The objective of OMOs is to adjust the level of reserve balances to manipulate the short-term interest rates that affect other interest rates.
Interest Rates
The central bank may change interest rates or the required 澳洲幸运5官方开奖结果体彩网:collateral that it demands. In the U.S., this rate is known as the 澳洲幸运5官方开奖结果体彩网:discount rate.🌱 It's the rate that the Fed charges financial institutions for loans it makes to them❀.
The level of the discount rate can affect other interest rates, such as those thܫat banks charge customers. Banks will loan more or less freely depending on the discount rate.
Reserve Requirements
A central bank can manipulate the 澳洲幸运5官方开奖结果体彩网:reserve requirements, which govern the funds that banks must retain as a proportion of the deposits made by their customers to ensure that they can meet their 澳洲幸运5官方开奖结果体彩网:liabilities.
Lowering this reserve requirement releases more capital for the banks to offer as loans or with which to buy other assets. Increasing the requirement curtails b⛎ank lending and slows growth.
Monetary Policy vs. Fiscal Policy
Monetary policy is enacted by a central bank to sustain a level economy and keep unemployment low. It is in♈tended to 🔴protect the value of the currency and maintain economic activity.
By manipulating interest rates or reserve requirements, or 🅷through open market operations, a central bank affects borrowing, spending, and savings rates.
澳洲幸运5官方开奖结果体彩网:Fiscal policy is an additional tool used by governments but not central banks. While the Federal Reserve can influence the economy through the money supply, and 澳洲幸运5官方开奖结果体彩网:impact market sentiment, the U.S. Treasury Department can create new money and implement new tax policies.
In other words, fiscal policy involves government spending and taxing. It spends to add money, directly or indirectly, into the economy to increase business and consumer spending and spur growth.
Both monetary and fiscal policies were used in response to the COVID-19 pandemic.

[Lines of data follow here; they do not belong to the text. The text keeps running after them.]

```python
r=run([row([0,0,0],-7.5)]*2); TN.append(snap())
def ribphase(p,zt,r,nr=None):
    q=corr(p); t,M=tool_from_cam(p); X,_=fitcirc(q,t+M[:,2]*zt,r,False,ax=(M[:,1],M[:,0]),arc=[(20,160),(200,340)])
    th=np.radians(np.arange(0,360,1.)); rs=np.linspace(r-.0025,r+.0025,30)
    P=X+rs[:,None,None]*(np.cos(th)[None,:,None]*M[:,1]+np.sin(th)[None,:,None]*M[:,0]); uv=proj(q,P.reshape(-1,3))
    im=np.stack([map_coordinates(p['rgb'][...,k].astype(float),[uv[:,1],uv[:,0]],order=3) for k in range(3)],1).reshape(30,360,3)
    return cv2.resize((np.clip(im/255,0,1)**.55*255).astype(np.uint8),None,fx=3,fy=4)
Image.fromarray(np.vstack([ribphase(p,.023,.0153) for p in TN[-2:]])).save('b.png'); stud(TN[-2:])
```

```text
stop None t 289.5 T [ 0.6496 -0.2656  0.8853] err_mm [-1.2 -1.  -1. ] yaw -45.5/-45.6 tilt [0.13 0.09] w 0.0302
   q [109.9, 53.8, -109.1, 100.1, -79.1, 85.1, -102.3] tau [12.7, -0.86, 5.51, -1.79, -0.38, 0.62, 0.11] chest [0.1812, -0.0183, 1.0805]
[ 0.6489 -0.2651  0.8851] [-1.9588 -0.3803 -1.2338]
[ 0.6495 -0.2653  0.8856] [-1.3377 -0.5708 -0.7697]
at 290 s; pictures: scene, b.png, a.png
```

How Often Does Monetary Policy Change?
The Federal Open Market Committee of the Federal Reserve meets eight times a year to determine any changes to the nation's monetary policies. The Federal Reserve may also act in an 🐠emergency, as during the 2007-2008 economic crisis and the COVID-19 pandemic.
How Has Monetary Policy Been Used to Curb Inflation In the United States?

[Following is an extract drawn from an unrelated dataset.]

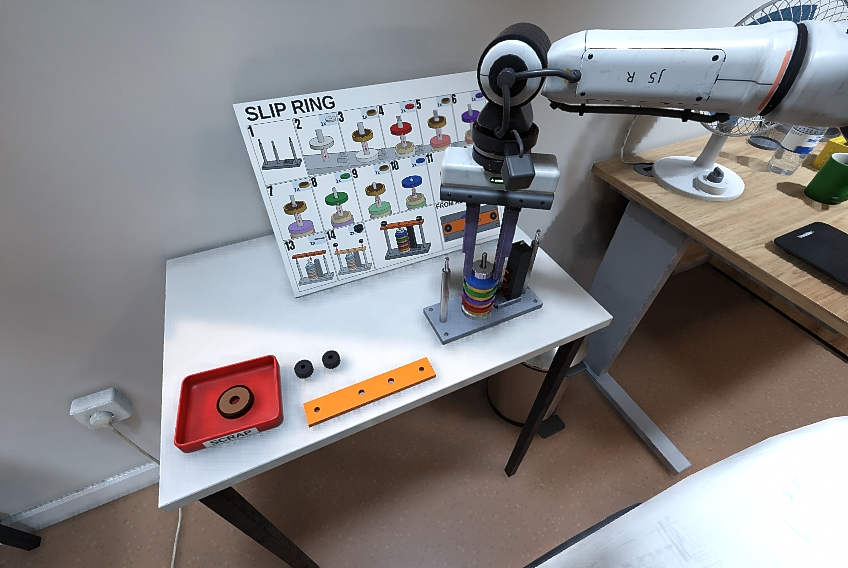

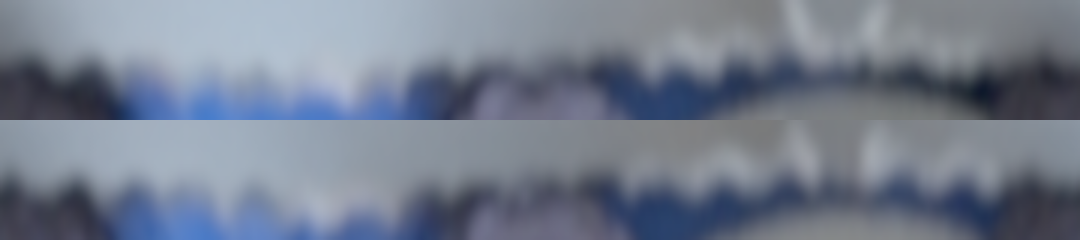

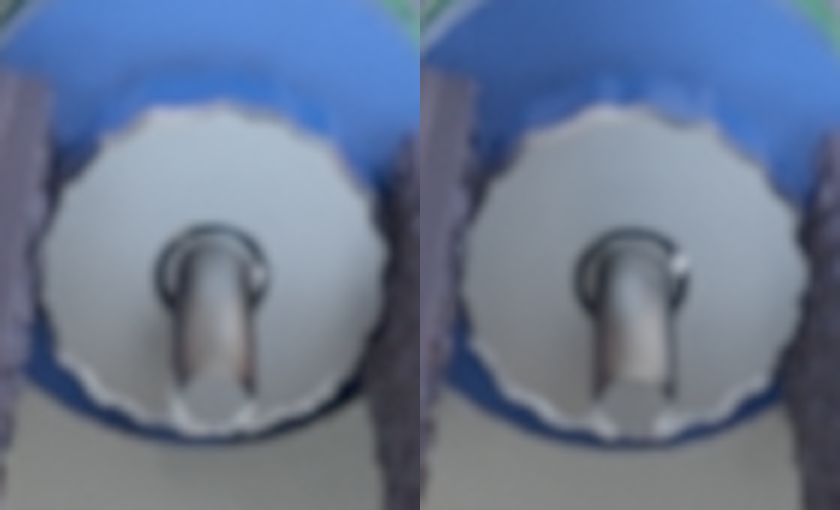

A contractionary policy can slow economic growth and even increase unemployment but is often seen as necessary to level the economy and keep inflation in check. During double-digit inflation in the 1980s, the Federal Reserve raised its benchmark interest rate to 20%. Though the effect of high rates spurred a recession, inflation was reduced to a range of 3% to 4% over the following years.
Why Is the Federal Reserve Called a Lender of Last Resort?
The Fed also serves the role of 澳洲幸运5官方开奖结果体彩网:lender of last resort, providing banks with 澳洲幸运5官方开奖结果体彩网:liquidity and maintaining regulatory scrutiny to prevent them from failing and causing financial panic.
The Bottom Line
Monetary policy employs strategies and tools to keep a nation's economy stable 澳洲幸运5官方开奖结果体彩网:while limiting inflation and unemployment.
Expansionary monetary policy stimulates a weakening economy and contractionary monetary policy slows down an inflationary economy. A nation's monetary policy is often coordinated with its fiscal policy.